Aspects of affine Toda field theory on a half line

TL;DR

This paper investigates the integrability of affine Toda field theory on a half line, showing that boundary conditions preserving integrability are highly constrained and exploring their implications for classical and quantum scattering.

Contribution

It demonstrates that boundary conditions maintaining integrability in affine Toda field theory are strongly limited, with no free parameters except sign choices, and relates classical boundary states to quantum reflection factors.

Findings

Boundary conditions are highly constrained for integrability.

Classical scattering data aligns with quantum reflection bootstrap.

Special boundary conditions may relate classical states to quantum reflection factors.

Abstract

The question of the integrability of real-coupling affine toda field theory on a half line is discussed.

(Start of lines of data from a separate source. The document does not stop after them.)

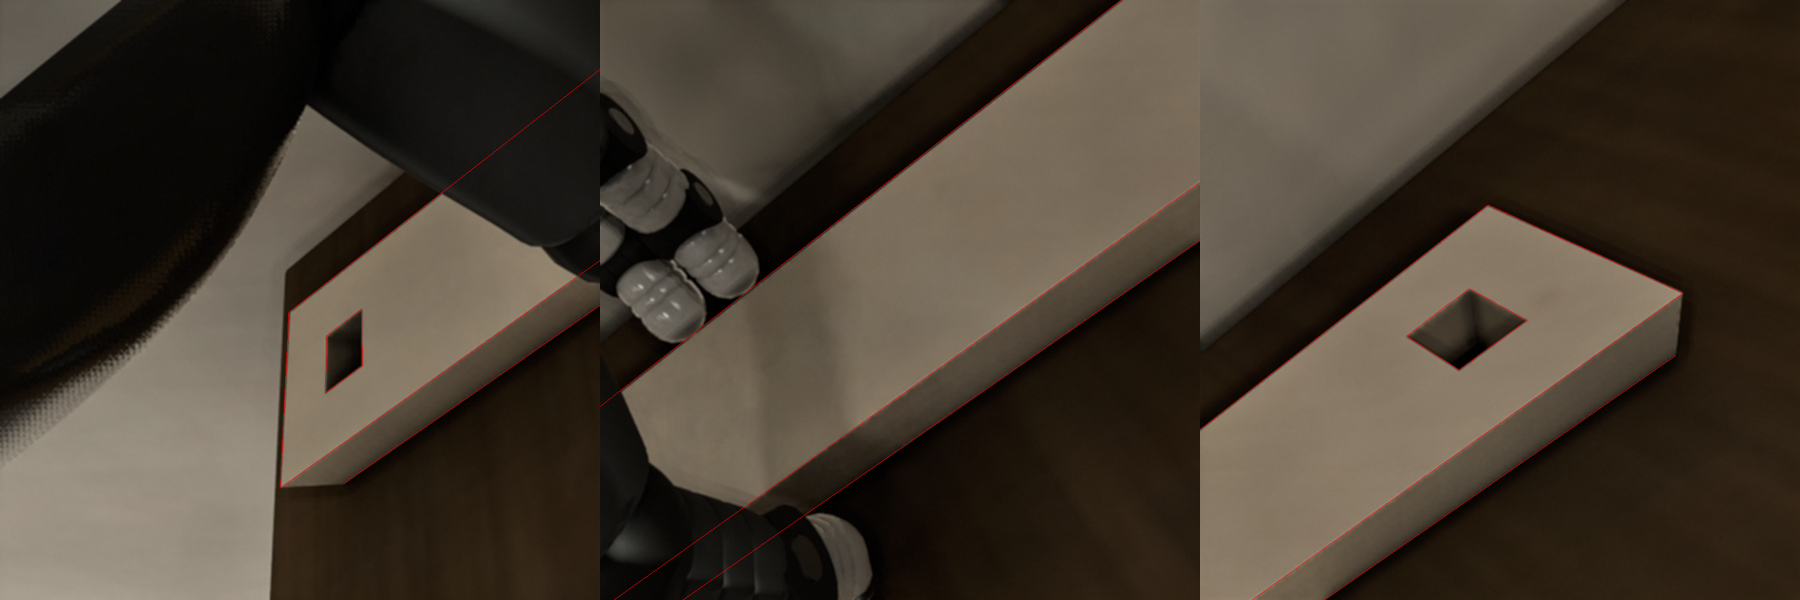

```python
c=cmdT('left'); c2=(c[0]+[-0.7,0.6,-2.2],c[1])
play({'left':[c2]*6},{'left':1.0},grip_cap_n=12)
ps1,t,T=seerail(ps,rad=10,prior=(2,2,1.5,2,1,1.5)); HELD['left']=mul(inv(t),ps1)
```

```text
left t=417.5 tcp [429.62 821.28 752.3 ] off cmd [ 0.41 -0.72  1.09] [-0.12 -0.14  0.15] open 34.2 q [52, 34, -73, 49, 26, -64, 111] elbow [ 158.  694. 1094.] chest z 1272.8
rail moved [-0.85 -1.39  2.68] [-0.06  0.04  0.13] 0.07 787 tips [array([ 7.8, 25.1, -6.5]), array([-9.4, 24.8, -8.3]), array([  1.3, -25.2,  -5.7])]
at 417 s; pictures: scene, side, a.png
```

It is shown, by examining low-spin conserved charges, that the boundary conditions preserving integrability are strongly constrained. In particular, among the cases treated so far, $e_6^{(1)}$, $d_n^{(1)}$ and $a_n^{(1)}, \ n\ge 2$, there can be no free parameters introduced by such boundary conditions; indeed the only remaining freedom (apart from choosing the simple condition $\partial_1\phi =0$), resides in a choice of signs. For a special case of the boundary condition, accessible only for $a_n^{(1)}$, it is pointed out that the classical boundary bound state spectrum may be related to a set of reflection factors in the quantum field theory. Some preliminary calculations are reported for other boundary conditions, demonstrating that the classical scattering data satisfies the weak coupling limit of the reflection bootstrap equation. (Invited talk at \lq Quantum field theory, integrable models and beyond', Yukawa Institute for Theoretical Physics, Kyoto University, 14-18 February 1994.)